Мы с Холлиером и Даркуром ехали с похорон счастливые, — казалось, мы вновь обрели нечто, отнятое у нас Парлабейном. Это общее чувство подбодрило и сплотило нас, и нам не хотелось расставаться. Поэтому Холлиер пригласил Даркура подняться к нему в комнаты и выпить чаю. Мы только что съели обед, сопровождавшийся обильными возлияниями, но сегодня явно был день гостеприимства.

Я заглянула в привратницкую, чтобы посмотреть, нет ли писем для Холлиера. В пасхальный понедельник почту не носят, но внутренняя университетская почта могла за выходные доставить что-нибудь отправленное в прошлый четверг.

— Пакет для профессора, мисс, — сказал Фред, привратник, и протянул мне растрепанный сверток в коричневой бумаге, к которому скотчем было приклеено письмо.

Я узнала корявый почерк Парлабейна и прочитала нацарапанное на пакете указание: «Конфиденциально! Сначала прочесть письмо, потом вскрыть пакет».

— Опять этот ужасный роман, — сказал Холлиер, когда я отдала ему посылку.

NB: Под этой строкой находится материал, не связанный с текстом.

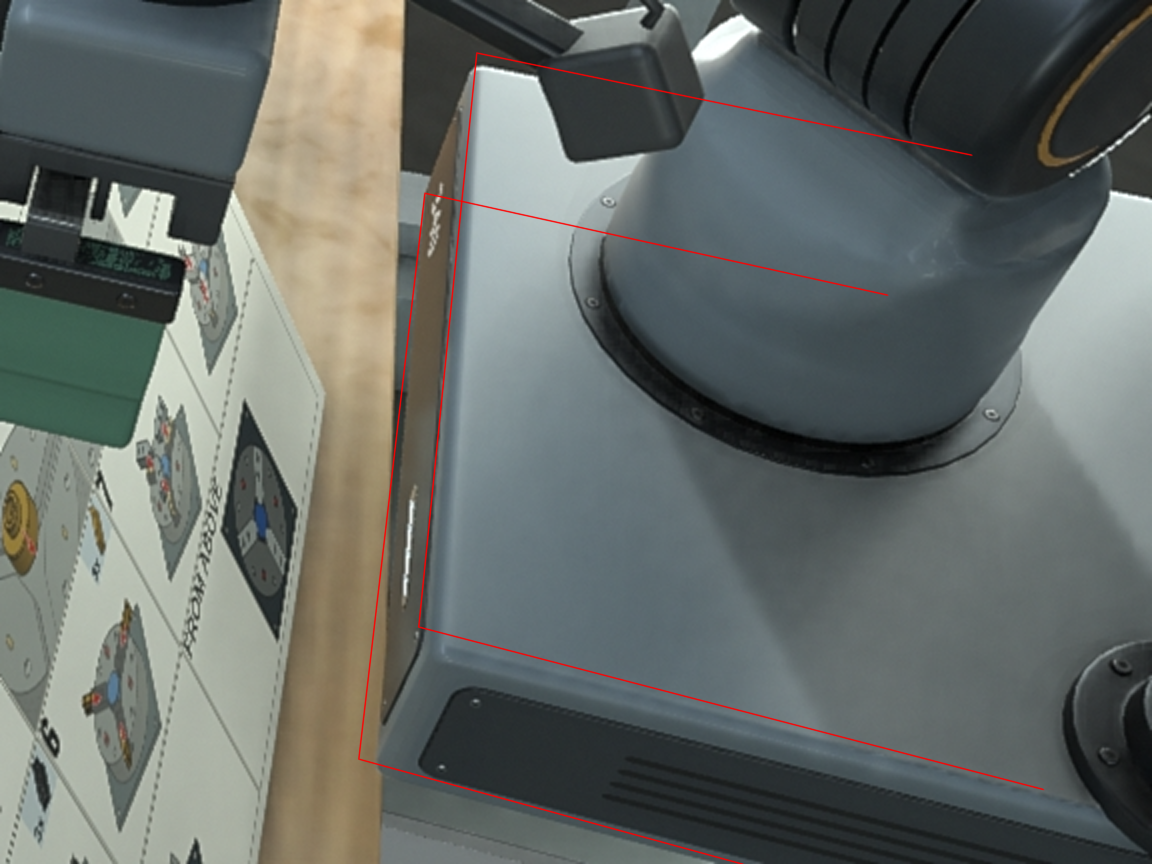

Он швырнул ее на стол, заварил чай, и мы снова начали болтать — всецело о Парлабейне. Наконец Холлиер сказал:

— Мария, давайте-ка посмотрим, что в пакете. Может, это эпилог или что-нибудь такое. Бедняга, он умер исполненный надежд насчет своей книги. Нам придется решить, что с ней делать.

— Мы сделали все, что могли, — сказал Даркур. — Единственное, что теперь можно сделать, — добыть все машинописные экземпляры и уничтожить.

Я вскрыла конверт.

— Оно, кажется, ужасно длинное. Адресовано нам обоим, — сказала я Холлиеру. — Хотите, я прочитаю вслух?

Он кивнул, и я начала:


Дорогие друзья и коллеги, Клем и Молли!

Как вы уже догадались, это я отправил к праотцам Эрки Маквариша.


— Господи Исусе! — воскликнул Холлиер.

— Так вот из-за кого приспустили флаг, — сказал Даркур.

— Он не шутит? Не может быть, что он имеет в виду убийство?

— Читайте же, Мария, читайте!


Уверяю вас, что я это сделал не из легкомысленного удовольствия, дабы избавиться от неприятного человека, но по чисто практическим причинам, как вы сейчас увидите. Своей смертью Эрки мог помочь в продвижении моей карьеры, а также — вторичное, но немаловажное для меня соображение — принести практическую пользу вам обоим и сблизить вас. Я не могу передать, как тяжело мне было в последние месяцы наблюдать за Молли, которая чахла по тебе, Клем…


— Чахла? О чем это он? — спросил Холлиер.

Я заторопилась дальше.


…пока твои мысли витали где-то далеко, утопая в научных размышлениях и в ненависти к Эрки. Но я надеюсь, что мой скромный план соединит вас навеки. В этот кульминационный момент моей жизни мысль о вас приносит мне бесконечное удовлетворение. Слава для меня, слава и радости супружеского ложа для вас; счастливчик Эрки, все это благодаря ему!


— Мне как-то неудобно это читать, — сказала я. — Симон, вы не почитаете? Пожалуйста.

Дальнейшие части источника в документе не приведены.